Мистер Помфрет был вежлив и внимателен. Вместе с мистером Роджерсом они сводили Гарриет на реку, взяв в компанию и мисс Каттермол. Все прекрасно себя вели, чудесно отдохнули и не упоминали о прошлом. Гарриет осталась весьма довольна мисс Каттермол: та явно решила выбраться из трясины и уже получила от мисс Гильярд обнадеживающий отзыв. Еще мистер Помфрет приглашал Гарриет с ним пообедать и сыграть в теннис: в первом случае она честно сказала, что уже приглашена, во втором несколько менее честно объяснила, что не играла уже сто лет, не в форме и вообще не увлекается теннисом. В конце концов, надо же когда-то и работать (исследование о Ле Фаню, «Меж ветром и водой» и «Просодия английского стиха» — уже немало). Нельзя тратить все время на студентов. Тем не менее в тот самый вечер, когда ее познакомили с мисс Ньюланд, Гарриет случайно встретила и мистера Помфрета. Она навещала выпускницу Шрусбери, которая теперь работала в Сомервиле, и когда на обратном пути, почти в полночь, шла по Сент-Джайлс, вдруг заметила компанию молодых людей в вечерних костюмах, столпившихся около одного из деревьев, украшающих улицу. Ей стало любопытно — она подошла поближе. Улица была почти пуста, если не считать нескольких машин. Верхние ветки ходили ходуном, а из разговоров тех, кто собрался под деревом, Гарриет поняла, в чем дело: мистер такой-то поспорил, что залезет на каждое дерево Сент-Джайлс и никакой проктор ему не помеха. Впрочем, было сомнительно, что в таком публичном месте и при таком обилии деревьев пари удастся выиграть. Гарриет собралась уже перейти улицу и двинуться в сторону «Ягненка и флага»,[177] как примчался еще один юноша, прежде стоявший на дозоре. Задыхаясь, он объявил, что проктор уже на углу Брод-стрит. Спорщик поспешно слез с дерева, и вся компания бросилась врассыпную: кто мимо Гарриет, кто в переулки, а самые храбрые — к небольшому огражденному участку, известному как Загон, на котором (поскольку он принадлежал не городу, а колледжу Сент-Джонс) можно было всласть поиграть в догонялки с проктором.[178] Один из бегущих поравнялся с Гарриет и вдруг затормозил.
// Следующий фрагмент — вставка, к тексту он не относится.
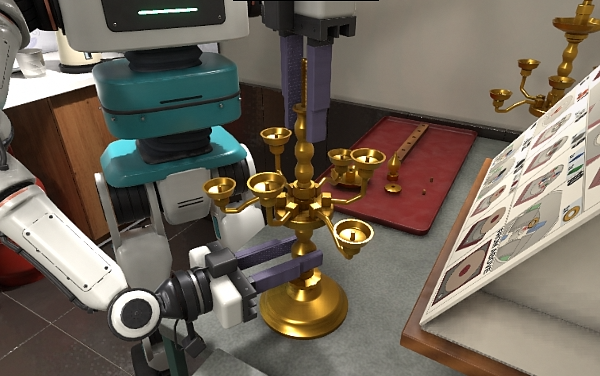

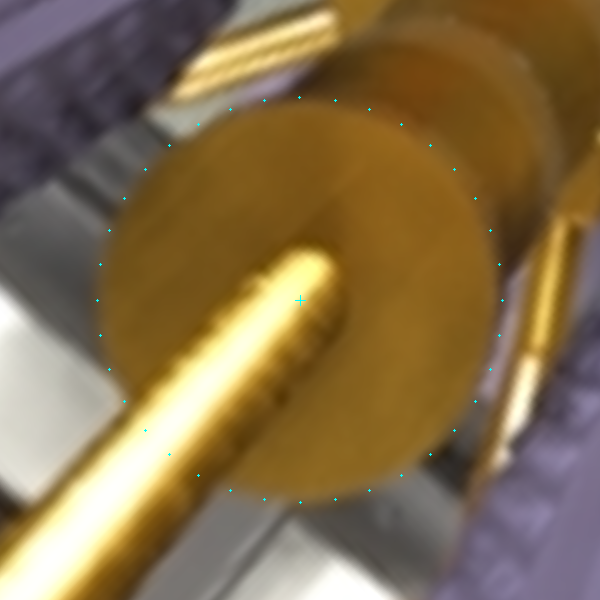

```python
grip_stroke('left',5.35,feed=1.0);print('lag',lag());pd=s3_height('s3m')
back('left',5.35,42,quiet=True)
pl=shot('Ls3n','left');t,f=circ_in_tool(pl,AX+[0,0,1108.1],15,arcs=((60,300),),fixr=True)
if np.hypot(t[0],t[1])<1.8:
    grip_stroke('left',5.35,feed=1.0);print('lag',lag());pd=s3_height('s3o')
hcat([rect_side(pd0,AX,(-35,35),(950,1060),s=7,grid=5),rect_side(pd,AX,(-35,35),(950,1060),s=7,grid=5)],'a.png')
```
— Это вы! — взволнованно воскликнул мистер Помфрет.
— Снова я, — ответила Гарриет. — А вы что, всегда бродите по ночам без мантии?
— Почти всегда, — признался мистер Помфрет, приноравливаясь к ее шагу. — Забавно, что вы меня все время ловите. Как удачно вышло, а? В этом триместре вы, кажется, меня избегаете. Но почему?
— Вовсе нет, — сказала Гарриет, — просто я была занята.
— Нет, избегаете. Я-то вижу. Хотя, конечно, смешно было бы ожидать, что я могу быть вам интересен. Наверное, вы даже не вспоминаете обо мне. Должно быть, вы меня презираете.
— Не говорите глупостей, мистер Помфрет. Ничего подобного. Вы мне очень нравитесь, но…
— Правда? Тогда почему вы не хотите меня видеть? Послушайте, нам обязательно надо встретиться. Мне нужно вам кое-что сказать. Когда можно с вами поговорить?
— О чем? — Гарриет вдруг охватило дурное предчувствие.
— Как о чем? Не мучьте меня так. Послушайте, Гарриет… Нет, вы послушайте. Дорогая моя, милая Гарриет…
— Мистер Помфрет, пожалуйста…
Но мистера Помфрета было уже не остановить. Его обожание не знало границ — и Гарриет ничего не оставалось, как замереть под каштаном у «Флага и ягненка» и выслушать самое пылкое признание в любви, какое двадцатилетний джентльмен когда-либо делал леди значительно старше и опытней его самого.
— Мне ужасно жаль, мистер Помфрет. Я понятия не имела… Но поймите, это же невозможно. Я старше вас лет на десять. К тому же…
— Да разве это важно? — Решительным, хоть и неуклюжим жестом мистер Помфрет отмел аргумент про возраст и вновь зашелся в припадке красноречия.
Гарриет сердилась и на него, и на себя, но ничего не могла поделать. Он любит ее, просто боготворит, он так несчастен, не учится, не развлекается — все думает о ней. Если она откажет, он этого не вынесет, не знает даже, что с собой сделает, не может быть, чтобы она ничего не видела, ничего не замечала… Он готов защитить ее от всего мира…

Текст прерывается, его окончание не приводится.